May has come to a close

May has come to a close and the mud is providing the Equine Teachers with an extra layer to cater for the colder weather and lots of extra brushing and combing. Oh! How they love all the attention.

Recently I have been updating the HEART™ files and the very experience has raised a great deal of memories. Over the years, we’ve experienced all types of children, most of whom have exhibited ‘challenging behaviour’. The majority of children who come to me have suffered from neglect of one sort or another, and funnily enough that is something I find relatively easy to understand.

When parents have addictions to drink or drugs, or suffer from mental problems, they are obviously in no fit state to care for their children properly and look after their needs in a way they might be able to if they could overcome their problems.

This kind of parenting is not purposefully cruel in the way that actual physical and sexual abuse is cruel – it is a side effect of a different problem. The ideal outcome is that a child will be returned to its parents once the factors that caused the neglect, such as addiction, have been remedied.

A child who has suffered from neglect will have had a miserable time and can arrive here in a very troubled state. They can be full of brashness and bravado, which is usually a disguise for a complete lack of self-esteem. They can often be out and out naughty, as a result of having no boundaries or parental guidance at home, and as a way of seeking attention.

The anger and resentment can stem from the unpredictable nature of life at home, were nothing was ever certain. Would mum be too drunk to function today? Would dad be spaced out or violent? Where the borders between who was the adult and who was the child, and who was caring for whom, were often blurred. They may try to destroy things, or steal, or be manipulative and self-seeking. To be honest, when you know what some of them have had to put up with in their short lives, who can blame them?

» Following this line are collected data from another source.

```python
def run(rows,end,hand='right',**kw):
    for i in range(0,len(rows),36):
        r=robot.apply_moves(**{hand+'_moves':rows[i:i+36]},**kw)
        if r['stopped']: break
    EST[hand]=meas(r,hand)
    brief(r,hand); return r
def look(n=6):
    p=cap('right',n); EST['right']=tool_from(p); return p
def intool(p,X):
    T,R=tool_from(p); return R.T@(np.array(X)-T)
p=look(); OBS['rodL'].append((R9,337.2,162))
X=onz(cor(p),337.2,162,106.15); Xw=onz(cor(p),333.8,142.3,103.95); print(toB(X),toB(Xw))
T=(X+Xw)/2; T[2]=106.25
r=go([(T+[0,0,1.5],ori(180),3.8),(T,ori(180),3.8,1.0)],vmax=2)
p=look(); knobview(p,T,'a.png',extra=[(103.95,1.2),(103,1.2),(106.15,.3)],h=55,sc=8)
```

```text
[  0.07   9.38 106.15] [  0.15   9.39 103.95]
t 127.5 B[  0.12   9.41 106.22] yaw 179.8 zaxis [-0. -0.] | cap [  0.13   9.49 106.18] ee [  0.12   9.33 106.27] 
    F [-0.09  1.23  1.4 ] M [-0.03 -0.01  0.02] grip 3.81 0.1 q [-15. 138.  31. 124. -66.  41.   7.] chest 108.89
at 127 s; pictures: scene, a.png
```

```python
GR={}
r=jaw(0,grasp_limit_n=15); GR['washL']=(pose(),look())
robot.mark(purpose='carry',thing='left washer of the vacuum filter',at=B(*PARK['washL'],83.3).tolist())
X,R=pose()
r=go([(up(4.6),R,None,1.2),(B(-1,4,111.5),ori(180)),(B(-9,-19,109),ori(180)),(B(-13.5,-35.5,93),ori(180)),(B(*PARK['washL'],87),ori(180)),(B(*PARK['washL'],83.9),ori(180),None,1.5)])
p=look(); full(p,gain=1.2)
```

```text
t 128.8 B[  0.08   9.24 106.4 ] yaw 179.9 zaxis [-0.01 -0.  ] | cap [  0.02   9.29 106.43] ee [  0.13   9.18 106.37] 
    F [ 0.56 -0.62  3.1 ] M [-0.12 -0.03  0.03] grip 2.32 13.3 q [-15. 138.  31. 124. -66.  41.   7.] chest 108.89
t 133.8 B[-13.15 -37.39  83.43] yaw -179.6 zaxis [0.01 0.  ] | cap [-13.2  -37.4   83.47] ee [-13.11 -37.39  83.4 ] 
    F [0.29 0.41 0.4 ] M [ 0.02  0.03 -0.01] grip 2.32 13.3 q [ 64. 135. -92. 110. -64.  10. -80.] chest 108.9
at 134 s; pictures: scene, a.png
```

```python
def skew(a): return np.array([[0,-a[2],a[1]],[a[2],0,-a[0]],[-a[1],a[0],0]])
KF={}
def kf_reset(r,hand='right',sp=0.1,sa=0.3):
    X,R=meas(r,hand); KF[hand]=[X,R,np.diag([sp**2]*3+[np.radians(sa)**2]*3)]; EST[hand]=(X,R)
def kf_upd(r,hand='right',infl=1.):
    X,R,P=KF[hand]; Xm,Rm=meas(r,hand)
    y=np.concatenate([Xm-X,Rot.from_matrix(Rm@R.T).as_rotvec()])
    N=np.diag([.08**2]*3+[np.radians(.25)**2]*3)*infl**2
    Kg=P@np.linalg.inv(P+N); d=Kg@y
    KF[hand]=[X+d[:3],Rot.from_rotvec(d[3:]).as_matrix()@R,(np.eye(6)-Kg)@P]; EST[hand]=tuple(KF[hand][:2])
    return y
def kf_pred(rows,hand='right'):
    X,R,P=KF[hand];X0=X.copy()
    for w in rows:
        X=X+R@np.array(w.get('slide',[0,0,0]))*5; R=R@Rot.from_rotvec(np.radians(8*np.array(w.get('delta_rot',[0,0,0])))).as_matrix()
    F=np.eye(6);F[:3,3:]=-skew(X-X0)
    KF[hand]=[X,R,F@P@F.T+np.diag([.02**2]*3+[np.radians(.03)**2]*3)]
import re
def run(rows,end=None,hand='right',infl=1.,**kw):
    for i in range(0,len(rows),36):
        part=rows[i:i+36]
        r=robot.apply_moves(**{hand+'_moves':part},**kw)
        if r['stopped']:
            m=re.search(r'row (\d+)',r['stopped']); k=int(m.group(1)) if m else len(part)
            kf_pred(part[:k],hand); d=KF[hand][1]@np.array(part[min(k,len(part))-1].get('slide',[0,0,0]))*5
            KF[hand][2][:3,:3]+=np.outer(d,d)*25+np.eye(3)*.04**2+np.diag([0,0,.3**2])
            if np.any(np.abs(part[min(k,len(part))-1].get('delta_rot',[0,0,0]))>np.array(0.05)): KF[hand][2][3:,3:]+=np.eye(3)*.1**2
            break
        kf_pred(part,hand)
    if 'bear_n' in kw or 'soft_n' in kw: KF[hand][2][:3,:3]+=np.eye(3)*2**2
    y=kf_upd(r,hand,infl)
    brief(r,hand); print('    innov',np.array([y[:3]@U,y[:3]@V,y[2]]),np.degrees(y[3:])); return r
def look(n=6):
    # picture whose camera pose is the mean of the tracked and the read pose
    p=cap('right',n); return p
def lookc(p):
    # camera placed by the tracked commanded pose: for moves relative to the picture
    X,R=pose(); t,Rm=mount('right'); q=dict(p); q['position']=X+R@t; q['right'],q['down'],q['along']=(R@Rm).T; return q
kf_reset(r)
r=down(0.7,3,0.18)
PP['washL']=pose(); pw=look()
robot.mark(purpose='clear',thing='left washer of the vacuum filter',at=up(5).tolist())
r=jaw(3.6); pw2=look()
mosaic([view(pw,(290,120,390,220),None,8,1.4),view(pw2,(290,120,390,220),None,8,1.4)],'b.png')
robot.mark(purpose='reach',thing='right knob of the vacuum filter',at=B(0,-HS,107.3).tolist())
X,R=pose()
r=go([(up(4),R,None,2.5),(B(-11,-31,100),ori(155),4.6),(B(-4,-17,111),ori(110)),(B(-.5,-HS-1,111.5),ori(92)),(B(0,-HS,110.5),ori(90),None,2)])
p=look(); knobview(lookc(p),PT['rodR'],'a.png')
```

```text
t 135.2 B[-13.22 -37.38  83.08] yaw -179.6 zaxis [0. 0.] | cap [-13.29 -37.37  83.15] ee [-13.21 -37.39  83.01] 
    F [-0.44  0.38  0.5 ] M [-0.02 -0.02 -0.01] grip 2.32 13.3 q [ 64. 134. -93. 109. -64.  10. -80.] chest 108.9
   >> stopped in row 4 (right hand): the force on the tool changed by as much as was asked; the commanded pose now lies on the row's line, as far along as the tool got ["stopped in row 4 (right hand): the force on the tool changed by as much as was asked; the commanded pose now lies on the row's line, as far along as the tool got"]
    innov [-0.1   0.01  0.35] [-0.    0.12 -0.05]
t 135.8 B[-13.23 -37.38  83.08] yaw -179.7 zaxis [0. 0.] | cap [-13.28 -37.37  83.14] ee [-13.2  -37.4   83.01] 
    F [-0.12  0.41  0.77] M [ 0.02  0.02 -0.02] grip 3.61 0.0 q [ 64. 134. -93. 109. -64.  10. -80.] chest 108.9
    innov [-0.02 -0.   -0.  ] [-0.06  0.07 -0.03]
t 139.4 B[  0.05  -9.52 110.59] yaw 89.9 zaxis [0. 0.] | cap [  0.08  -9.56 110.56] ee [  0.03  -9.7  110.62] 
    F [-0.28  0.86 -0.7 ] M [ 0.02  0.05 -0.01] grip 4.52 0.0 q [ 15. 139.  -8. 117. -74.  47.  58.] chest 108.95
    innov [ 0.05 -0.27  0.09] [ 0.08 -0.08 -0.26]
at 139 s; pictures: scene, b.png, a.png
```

The way that I’ve found is usually best with children from this kind of background is fairly simple: I provide stability and a positive environment in which good behaviour is rewarded with praise. Most children desire approval and want to be liked, and most are able to unlearn negative behaviour patterns and accept different ones when they realise how much better and easier life is with new order.

For many of them, a regular routine provides a blessed relief to the chaos and unpredictability of life at home and school, and they soon respond to a calm, positive environment where they know certain things will happen at certain times. Something as simple as knowing for sure when and where the next meal is coming from can provide an anchor for troubled children who have only ever known uncertainty and disappointment. Routine is safe; it is possible to get things right inside a routine and getting things right is lovely when it means being praised, approved of and rewarded.

So why am I telling you this? Mainly because there are a lot of schools, teachers, social workers and families who do not understand that emotional healing and challenging behaviours take time to heal, there is no timetable there are no quick fixes.

When people ask me “how many sessions does the child need?” My answer is however long it takes! We teach children maths and we teach children maths, so how come we don’t teach them about being positive, to feel confident, to focus on all the little things they do well, that we all make mistakes and a full life is a life is filled with mistakes we can learn from.

The best way of changing any behaviour is by being a role model for the change you want to see in your children.

I have a tool to share with you, it is the 10 rule. If the person you are dealing with is a 9 then you must take control of your emotions and be a 1. At the HEART™ programme the week before last, I introduced the 10 rule in one of the sessions. A horse was behaving like a 10, so I walked away and said I will be back when he calms down. There was no logic sense to go there and also be a 10, which would end up a 20 and a disaster, two creatures out of control, shouting and angry. Sound familiar!

The children asked me if I had given in to the horse. No I have not given up on the horse, I was allowing the horse to calm down and own his own behaviour, and it is the horses’ problem and I had nothing to do with it.

This week before I had a chance to speak one of the boys announced that he had used the 10 rule at home. “I had just got home from school and mum started shouting, swearing and carrying on, she was at least an 8, so I went outside until she calmed down, I was being a 2. After a while I went back inside and told mum about the 10 rule.

The 10 rule works on all occasions and situations, you only have to do it.